He looked at me in that superficially shocked, enigmatic way that comes over a person when tragedy, near yet remote, strikes.

"A student killed herself?" he mumbled.

Now, Wordsmith is a small college; quiet, semi-rural. Events such as suicides, murders, and rapes, as we all know, tend to shun the relative obscurity of the countryside for the greater notoriety of the city ; in the economy of human affairs this can be simply understood as getting the most out of one's effort. Life, however, being infinite in resources as well as kindness, is careful that we all should have occasional, if not constant, reminders of her essential nature. This can be a nasty surprise.

At this juncture, never-ready Betty chimed in official-wise, "Jumped from the Main Building." I am glad to report, however, that the fragmental character of her exclamation was suitably solemnized by tonality. Wonderful what time-in-position can do.

Involuntarily, I winced: the Main is a full 15 stories high. Add one.

A moment of eerie silence, punctuated by the automatic ticking of the wall clock and the irregular dripping of the snow-laden coats, passed. I quietly asked, "Do they know who she was?"

"Somebody in the crowd said her name was Janet. She -", began the dry-eyed girl.

"Janet? Janet who?", I fiercely snapped. This sudden transformation from Jekyll to Hyde, with all intervening stages skipped, was, under the circumstances, more than the shaken little group could take. She-of-the-dry-lids burst into sobbing, while the rest were shocked into numbed stupor.

I wasn't to be put off, however. "Well?" I demanded, looking accusingly from face to face, as if somehow they were responsible (woe to the messenger).

Incredibly, it was the original crying girl who suddenly summoned up the wherewithal to stammer, "Somebody said? Somebody said? A grad student?"

Indeed, she had been. Mine.

No note was found; the week-long police investigation which followed deserves no note. The possibility of an accident, however, was all but absurd: to reach the ledge from which Janet fell you had to access the 15th floor via a hatch door on the roof of the 14th (now locked), and then walk across the graveled roof out onto it. Excepting suicide, no conceivable reason could be thought of to explain her presence there.

Someone walking towards the Main had chanced to look up and see here there. "She was stone-still and leaning forward? I thought, what?? Then, almost like a diver, she just fell forward."

Despite this eye-witness account, and perhaps in view of the utter lack of motive for suicide, which was coupled, no doubt, with pressure from the parents, ably abetted by the administration, the coroner saw fit to inscribe "death by misadventure" on the final document.

The college authorities and the town police were now, quite understandably, willing to see the entire matter dropped and forgotten; relegated to that minor form of local legend remembered and repeated by no one save janitors, spinsters, and the worst species of undergrads.

The parents, however, solid, middle-class Massachusetts Protestants, were unwillingly to accept the idea that their daughter had killed herself.
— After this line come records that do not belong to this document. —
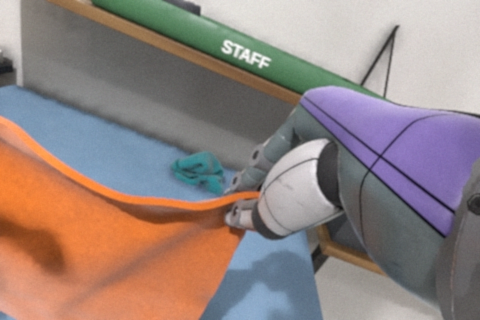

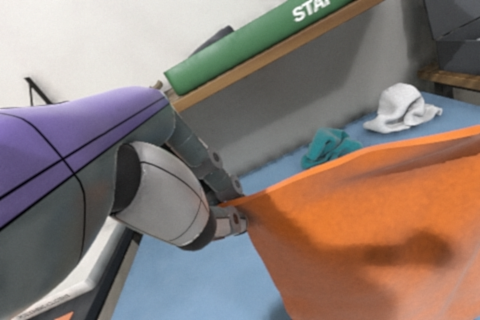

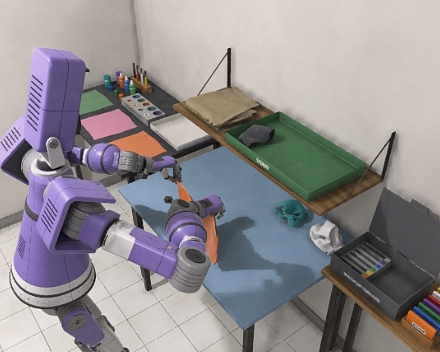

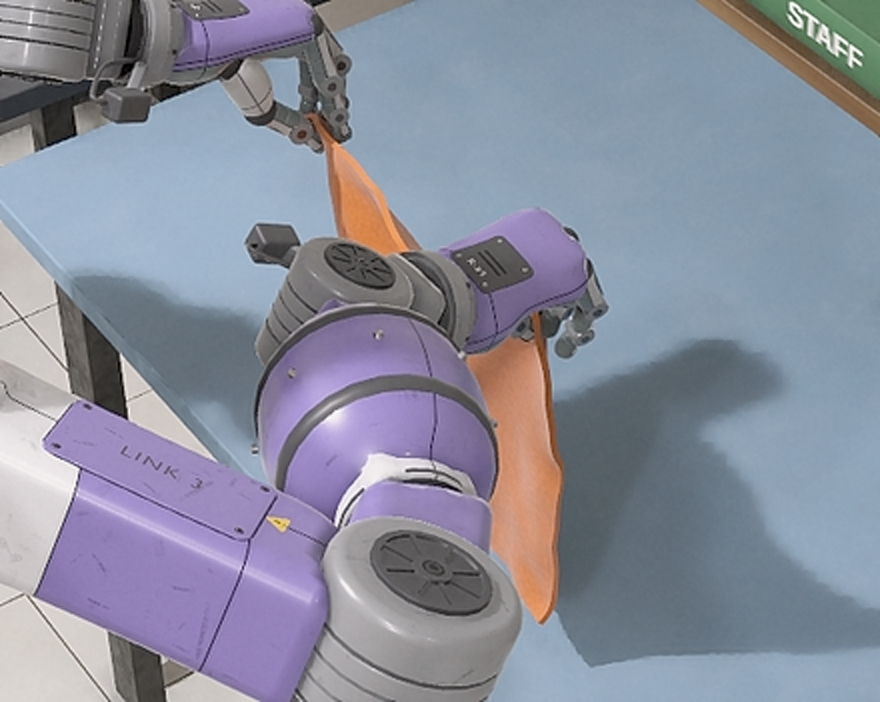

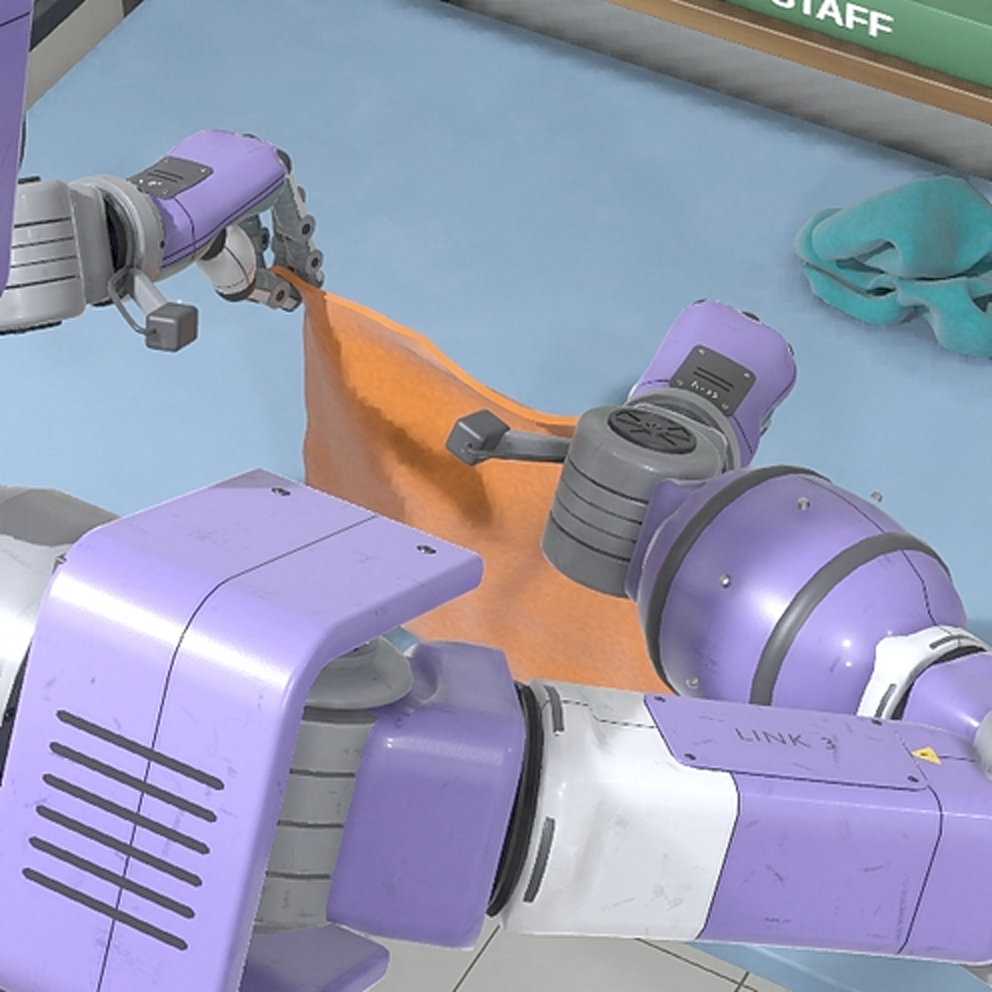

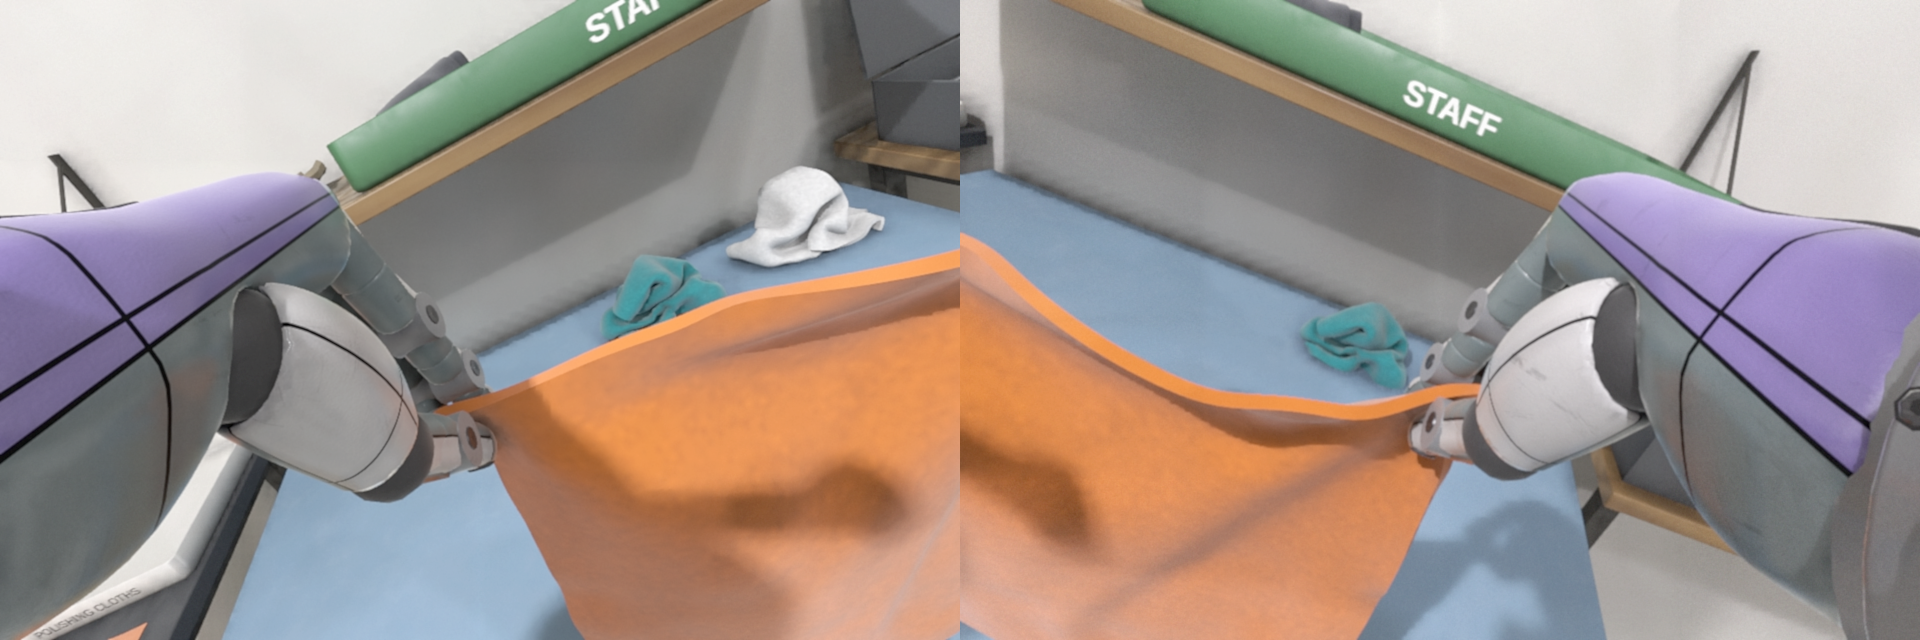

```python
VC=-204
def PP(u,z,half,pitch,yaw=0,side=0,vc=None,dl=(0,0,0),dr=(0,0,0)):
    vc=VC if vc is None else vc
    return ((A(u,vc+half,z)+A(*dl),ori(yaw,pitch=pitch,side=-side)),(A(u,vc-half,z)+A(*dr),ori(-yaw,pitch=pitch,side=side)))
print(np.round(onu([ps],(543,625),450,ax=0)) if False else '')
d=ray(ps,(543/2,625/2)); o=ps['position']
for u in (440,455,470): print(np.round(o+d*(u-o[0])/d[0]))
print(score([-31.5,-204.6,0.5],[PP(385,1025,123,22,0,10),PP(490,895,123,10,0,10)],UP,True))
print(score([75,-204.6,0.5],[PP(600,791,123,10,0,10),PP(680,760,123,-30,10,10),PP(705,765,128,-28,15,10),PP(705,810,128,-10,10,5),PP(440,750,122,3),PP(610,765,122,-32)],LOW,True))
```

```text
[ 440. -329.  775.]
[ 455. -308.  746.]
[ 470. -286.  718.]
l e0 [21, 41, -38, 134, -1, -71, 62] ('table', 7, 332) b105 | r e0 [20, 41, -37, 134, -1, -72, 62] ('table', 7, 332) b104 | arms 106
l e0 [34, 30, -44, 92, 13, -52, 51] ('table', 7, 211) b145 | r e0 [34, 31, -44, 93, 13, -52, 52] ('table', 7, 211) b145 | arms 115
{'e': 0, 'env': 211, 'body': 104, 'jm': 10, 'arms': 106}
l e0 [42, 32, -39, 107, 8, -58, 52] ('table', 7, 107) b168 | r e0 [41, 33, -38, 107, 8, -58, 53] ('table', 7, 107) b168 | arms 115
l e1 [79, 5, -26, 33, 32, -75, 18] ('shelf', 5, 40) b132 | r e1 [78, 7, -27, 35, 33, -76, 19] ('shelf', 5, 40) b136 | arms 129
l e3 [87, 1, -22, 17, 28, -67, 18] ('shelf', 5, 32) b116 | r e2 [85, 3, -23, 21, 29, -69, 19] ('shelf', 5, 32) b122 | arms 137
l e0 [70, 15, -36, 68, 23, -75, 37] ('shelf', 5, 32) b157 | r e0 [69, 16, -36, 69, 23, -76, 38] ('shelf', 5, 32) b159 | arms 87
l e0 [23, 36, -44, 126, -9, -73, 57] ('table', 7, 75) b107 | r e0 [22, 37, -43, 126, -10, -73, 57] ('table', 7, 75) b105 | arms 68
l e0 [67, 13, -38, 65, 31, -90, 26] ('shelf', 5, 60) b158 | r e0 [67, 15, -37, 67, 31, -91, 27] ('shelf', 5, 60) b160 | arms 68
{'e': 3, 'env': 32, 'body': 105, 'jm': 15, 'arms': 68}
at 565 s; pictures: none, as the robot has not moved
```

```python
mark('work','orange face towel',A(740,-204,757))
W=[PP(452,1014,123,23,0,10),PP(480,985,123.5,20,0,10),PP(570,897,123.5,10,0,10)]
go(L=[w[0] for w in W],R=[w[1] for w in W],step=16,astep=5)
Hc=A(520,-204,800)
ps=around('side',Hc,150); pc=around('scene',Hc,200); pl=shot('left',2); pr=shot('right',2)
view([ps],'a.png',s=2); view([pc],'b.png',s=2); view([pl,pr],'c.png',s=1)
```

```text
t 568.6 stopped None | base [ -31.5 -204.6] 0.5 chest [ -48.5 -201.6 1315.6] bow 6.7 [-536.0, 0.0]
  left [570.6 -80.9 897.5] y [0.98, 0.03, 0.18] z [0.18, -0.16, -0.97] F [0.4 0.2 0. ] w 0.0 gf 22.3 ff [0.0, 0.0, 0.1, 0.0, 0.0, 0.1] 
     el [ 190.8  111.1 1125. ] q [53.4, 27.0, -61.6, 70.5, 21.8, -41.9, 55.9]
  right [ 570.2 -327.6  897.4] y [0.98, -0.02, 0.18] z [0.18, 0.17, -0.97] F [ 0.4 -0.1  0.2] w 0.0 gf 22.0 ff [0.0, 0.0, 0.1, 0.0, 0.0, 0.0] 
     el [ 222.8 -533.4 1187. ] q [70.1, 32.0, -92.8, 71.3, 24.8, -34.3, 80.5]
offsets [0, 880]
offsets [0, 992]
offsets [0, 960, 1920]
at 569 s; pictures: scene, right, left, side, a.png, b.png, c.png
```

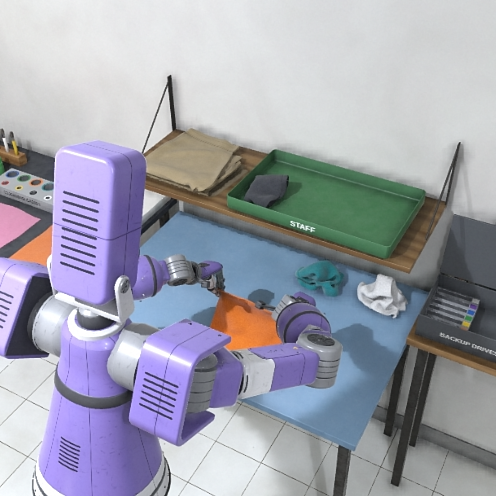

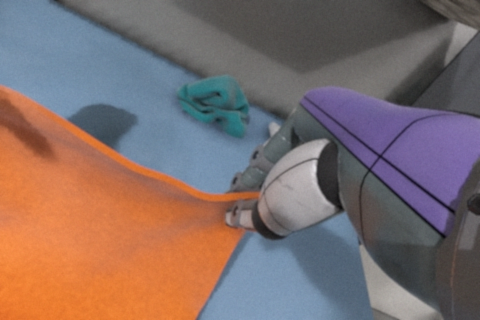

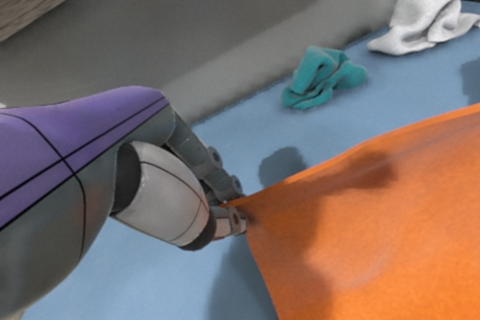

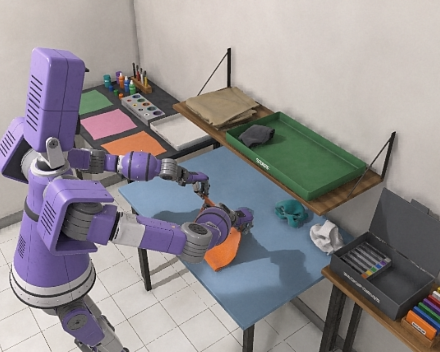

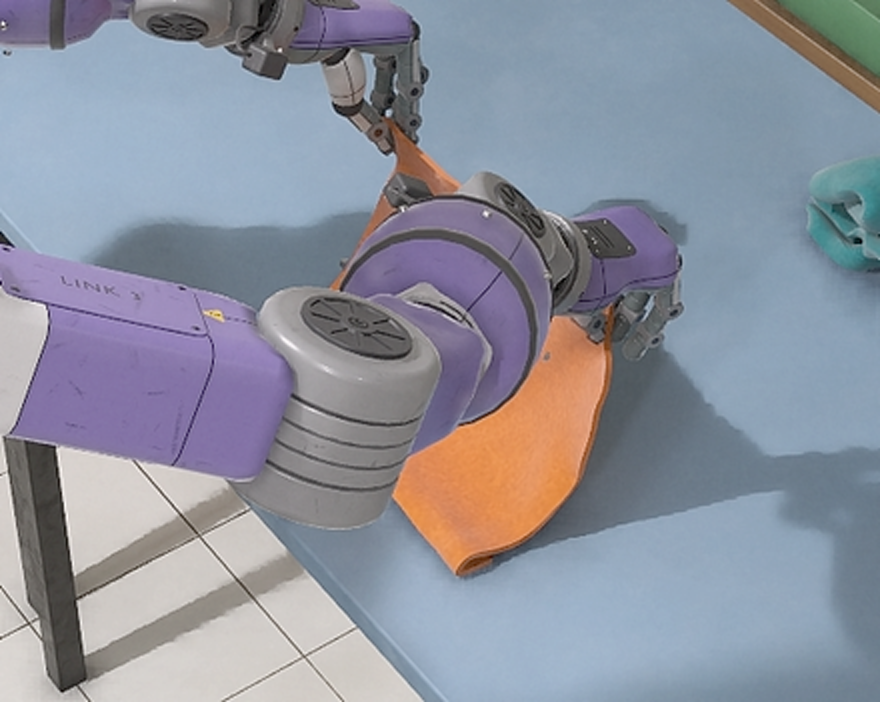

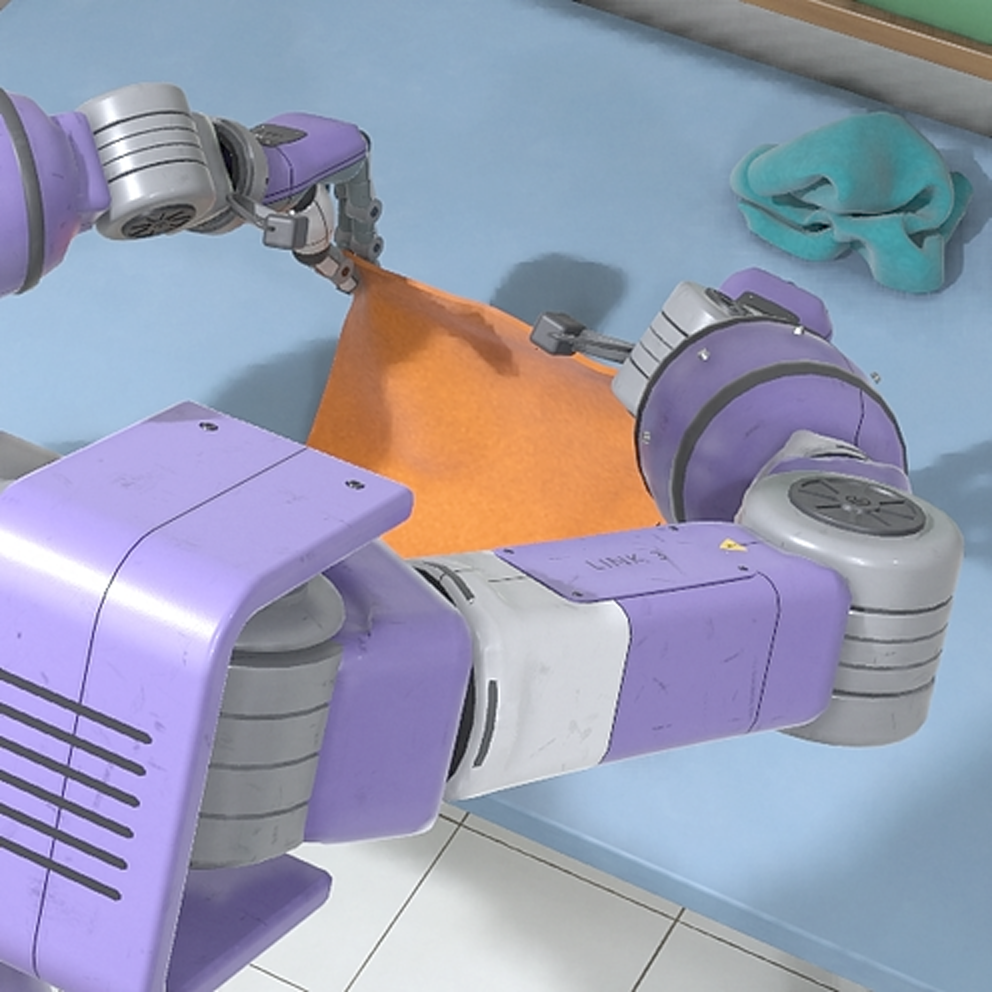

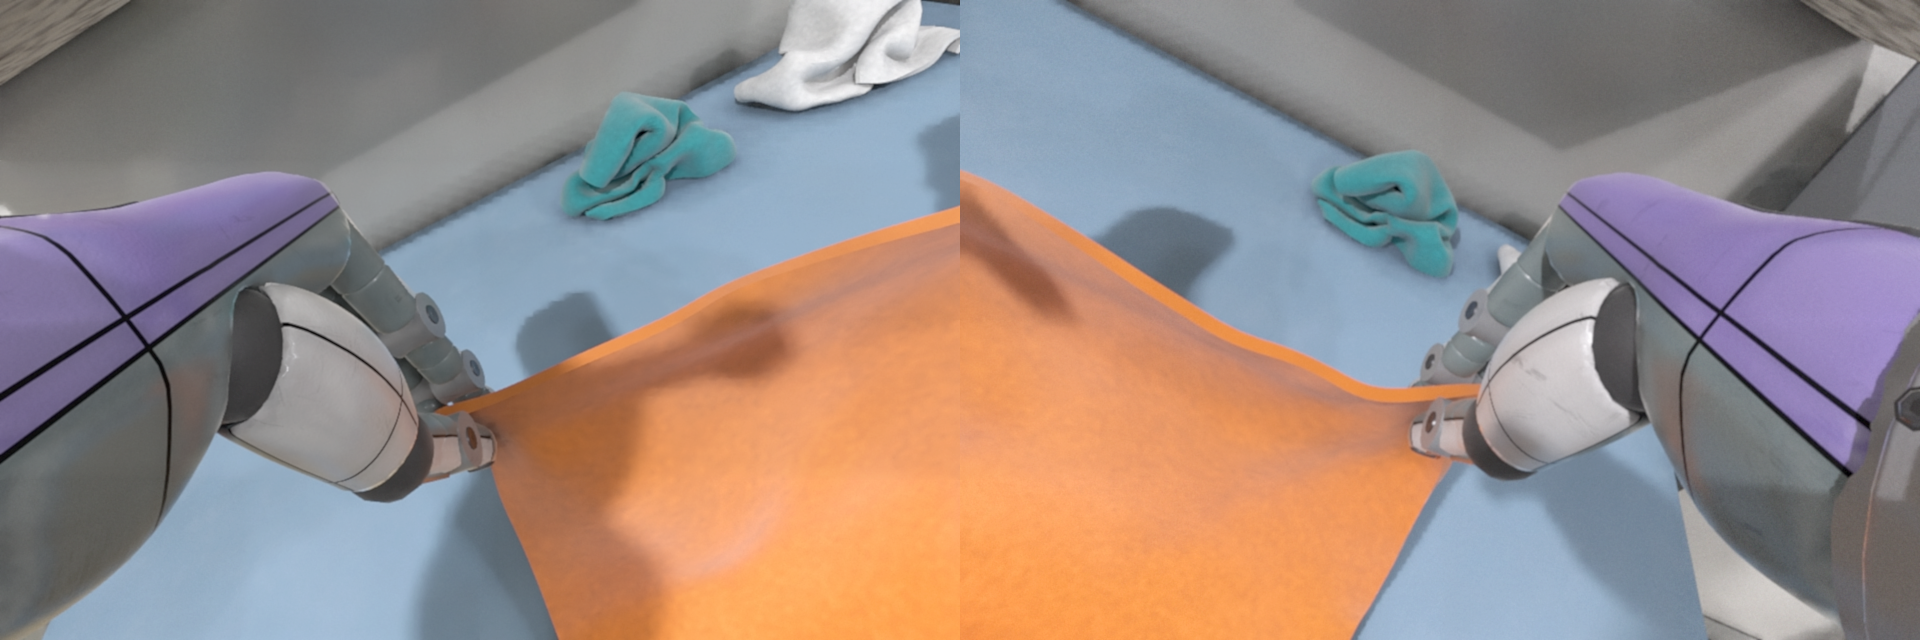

Frankly, so was I.

It was this strong sense of doubt - indeed, downright uneasiness - about the circumstances of Janet's death that led me, immediately following the funeral, to speak to her parents. I was not surprised, considering the attitude they had already displayed, when they readily agreed to allow me to make further inquiries.

Janet had graduated with a bachelor of science in psychology from the state university; her record, in all respects (I had interviewed her when she applied to our small graduate dept.), was solid, if somewhat unadorned. This, however, was but facade.

A mild brunette, with vague, slightly shy, blue eyes, 5'5, perhaps 110 pounds. Her beauty was of the quiet type: that small wild rose bush off to the edge of the glen, that only the most discerning, or lucky, bee finds. If you were one of the fortunate ones, the impression was highly attractive; you found yourself drawn to her, thinking of her when she was not there. Yes, indeed, if I had been a younger man. But, no matter.

Janet knew that she had this effect on people; had learned it as a child, I believe. If she needed or wanted to she could be very engaging. With just a smile and a few words from Janet, the normally Captain Bligh-like librarian would find herself lending a "non-lendable" book or the insufferably lazy janitor happily helping to locate extra chairs for unforeseen conference guests.

This gift, if I may call it that, was never something that I saw Janet abuse; in truth, not only was she wont not to use it, but tended to a distinct reserve. I believe, in fine, that she recognized her own value, her own quality, and had long ago decided that it was far more preferable to keep her own company than to lose herself in the meaningless fritter that is the common coin of standard social intercourse.

This being so, she had cultivated the "art of anonymity" , as she wryly phrased it, to an exquisite level. At the back of the room, or on the edge of the crowd, all but unnoticed, she would take note, watch how things developed. I found her powers of observation and insight in such situations acute. For example, that this one was married to that one, or that the man in the dark shirt had just hurried there from work, or that the blond was obviously gay, were but trifles to her discernment.

Being one of the few who was close to Janet (or, perhaps I should say, as close as she allowed anyone to get), I was privy to a couple of these Holmes-like demonstrations; if she did this to impress me or simply because she liked me, I do not know. When I expressed my frank amazement at her ability and asked how she did it I found her explanation of the obscurum per obscurius variety. For a moment I felt as if she were putting me on, having a little joke with me. It was pulled off in such an elfish way, however, I couldn't help but smile.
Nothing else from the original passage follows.